Olympics-Russians, Belarusians to participate at Paris Olympics as neutrals - IOC

FILE PHOTO: A view shows the Olympic Rings in front of the Olympic House, headquarters of the International Olympic Committee (IOC), during the executive board meeting of the International Olympic Committee (IOC), in Lausanne, Switzerland, March 28, 2023. REUTERS/Denis Balibouse

BERLIN (Reuters) - Russians and Belarusians who qualify in their sport for the Paris 2024 Olympics can take part as neutrals without flags, emblems or anthems at the event next year, the International Olympic Committee (IOC) said on Friday.

Russians and Belarusians had initially been banned from competing internationally following Russia's invasion of Ukraine last year, for which Belarus has been used as a staging ground.

In March, however, the IOC issued a first set of recommendations for international sports federations to allow Russian and Belarusian competitors to return and they have since done so in most events.

Athletics, the Games' biggest sport, is unlikely to open the door for them to return to competition, however, after banning them following the invasion and sticking to it on Friday.

Ukraine's Foreign Minister Dmytro Kuleba condemned what he said was a "shameful" IOC decision while Russia's Sports Minister Oleg Matytsin called the conditions set by the IOC for Russian athletes' participation at the Olympics "discriminatory."

"The Executive Board (EB) of the IOC has decided that Individual Neutral Athletes (AINs) who have qualified through the existing qualification systems of the International Federations (IFs) on the field of play will be declared eligible to compete at the Olympic Games Paris 2024," the Olympic body said in a statement.

"Individual Neutral Athletes are athletes with a Russian or Belarusian passport."

The neutral athletes will only compete in individual sports and no teams for the two countries will be allowed. Athletes who actively support the war in Ukraine are not eligible, nor are those contracted to the Russian or Belarusian military.

The IOC also said no Russian or Belarusian government or state official would be invited to or accredited for Paris 2024.

But athletes, it added, should not be punished for the actions of their governments.

While Paris Games organisers 'took note' of the IOC decision, it drew angry responses from Ukraine and Russia.

"The IOC essentially gave Russia the green light to weaponize the Olympics," Ukraine's foreign minister Kuleba said on X.
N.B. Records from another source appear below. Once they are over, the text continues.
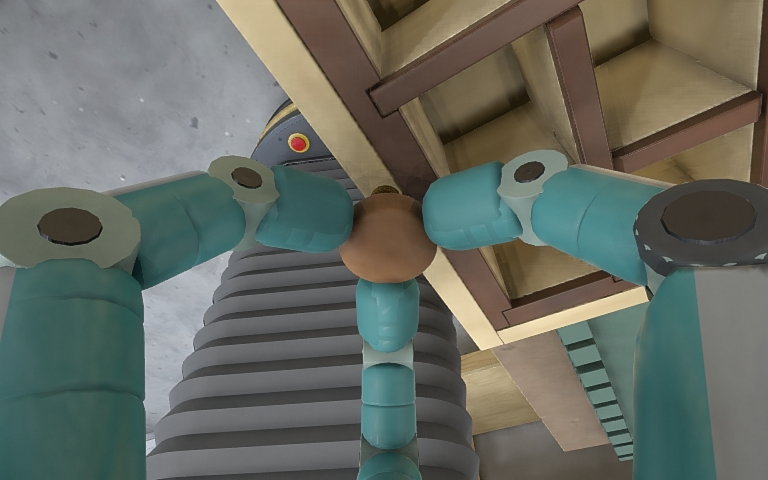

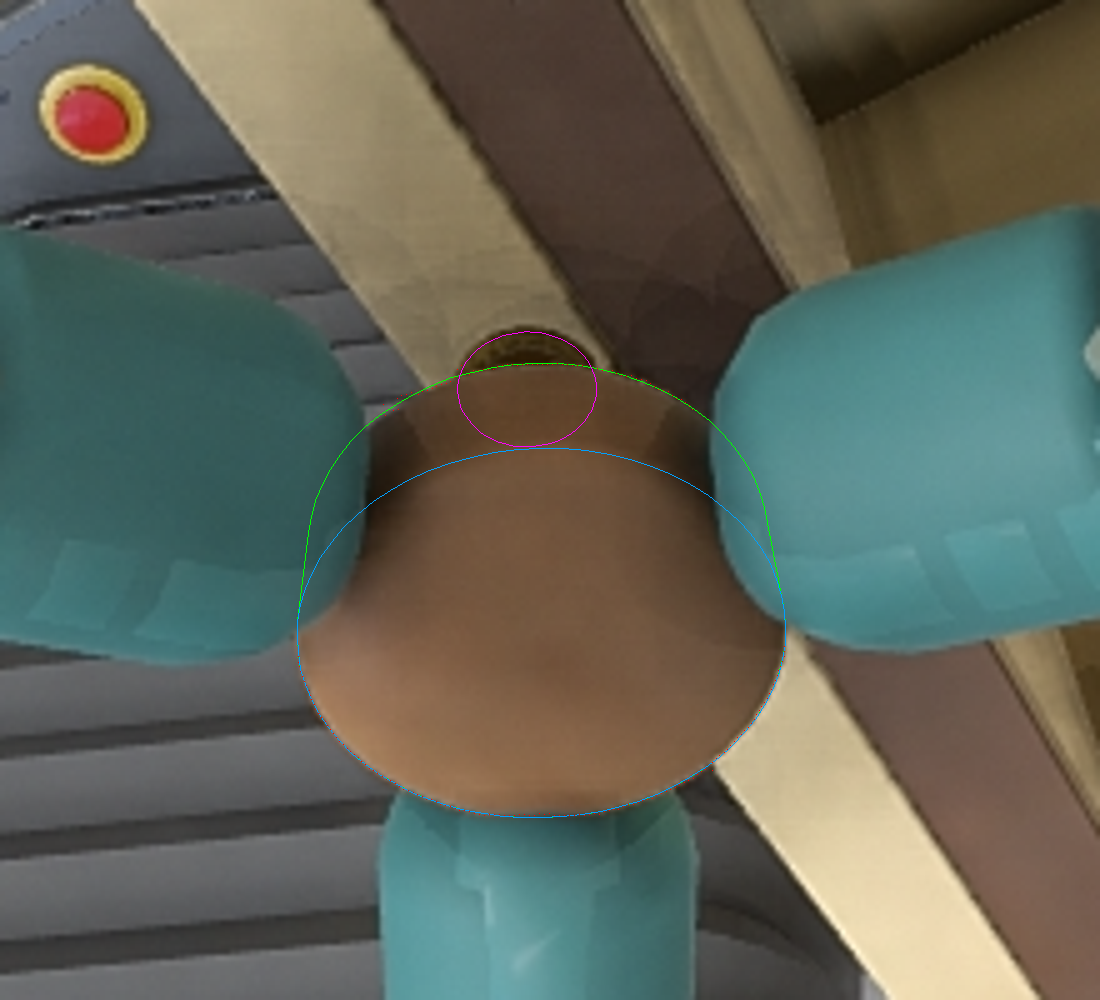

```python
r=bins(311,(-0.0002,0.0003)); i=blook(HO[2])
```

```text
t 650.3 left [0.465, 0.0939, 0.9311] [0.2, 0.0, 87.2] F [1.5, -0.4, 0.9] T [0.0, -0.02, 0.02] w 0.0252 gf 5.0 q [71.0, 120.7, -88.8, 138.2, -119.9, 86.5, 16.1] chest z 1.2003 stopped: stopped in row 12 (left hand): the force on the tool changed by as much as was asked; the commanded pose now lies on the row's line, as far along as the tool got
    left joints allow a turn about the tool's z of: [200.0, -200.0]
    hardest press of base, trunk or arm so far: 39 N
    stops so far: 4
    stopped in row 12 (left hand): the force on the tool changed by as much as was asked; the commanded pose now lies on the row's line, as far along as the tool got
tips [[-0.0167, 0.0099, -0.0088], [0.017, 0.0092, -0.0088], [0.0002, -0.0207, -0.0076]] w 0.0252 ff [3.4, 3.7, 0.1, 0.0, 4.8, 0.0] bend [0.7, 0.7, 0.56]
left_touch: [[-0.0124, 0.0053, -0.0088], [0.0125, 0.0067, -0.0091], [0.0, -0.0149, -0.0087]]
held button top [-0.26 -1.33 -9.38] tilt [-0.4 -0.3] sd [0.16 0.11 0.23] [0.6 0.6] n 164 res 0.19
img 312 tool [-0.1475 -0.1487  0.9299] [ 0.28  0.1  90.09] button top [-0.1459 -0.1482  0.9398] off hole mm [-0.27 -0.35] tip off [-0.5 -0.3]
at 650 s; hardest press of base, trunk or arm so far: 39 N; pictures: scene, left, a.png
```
"Because the Kremlin will use every Russian and Belarusian athlete as a weapon in its propaganda warfare. I urge all partners to strongly condemn this shameful decision, which undermines Olympic principles," Kuleba added.

Ukraine's acting sports minister Matviy Bidnyy said his country's participation at the Paris Games would be decided after talks with the political and sports leadership.

"Regarding Ukraine's participation in the 2024 Olympic and Paralympic Games, we will make a decision later, after consulting with the Ukrainian sports community and the country's top political leadership," Bidnyy said.

Russia's Sports Minister Matytsin said the IOC's approach was "unacceptable".

"Participation in the Olympics is an athlete’s dream. But the conditions are discriminatory and go against the principles of sports," he was quoted by TASS news agency.

"By doing so, they harm the Olympic Games themselves, and not Russian sports. The approach is absolutely unacceptable."

Out of 4,600 athletes globally who have qualified for the Games so far, eight are Russians and three hold Belarusian passports. More than 60 Ukrainians have qualified.


Athletics’ suspension of Russia for state-sponsored doping was lifted this year but, after the invasion of Ukraine, which Moscow called a "special military operation", all Russians and Belarusians were banned from the sport.

In response to the IOC decision on Friday, World Athletics (WA) said: "All athletes, support personnel and officials from Russia and Belarus are excluded from all World Athletics Series events, and from hosting any International or European athletics events.

"We will continue to monitor the situation, but unless there is a major change in circumstances between now and the Olympic Games, this exclusion will apply to Paris 2024.

"It is the IOC’s remit to decide which countries are invited to participate at the Olympic Games, but it is the responsibility of the IFs (international federations) to decide which athletes within their sport are eligible to compete."

At August’s World Championships in Budapest, WA president Sebastian Coe said it would have been "inconceivable" for Russians and Belarusians to have competed, saying that the ban was for "reasons of integrity".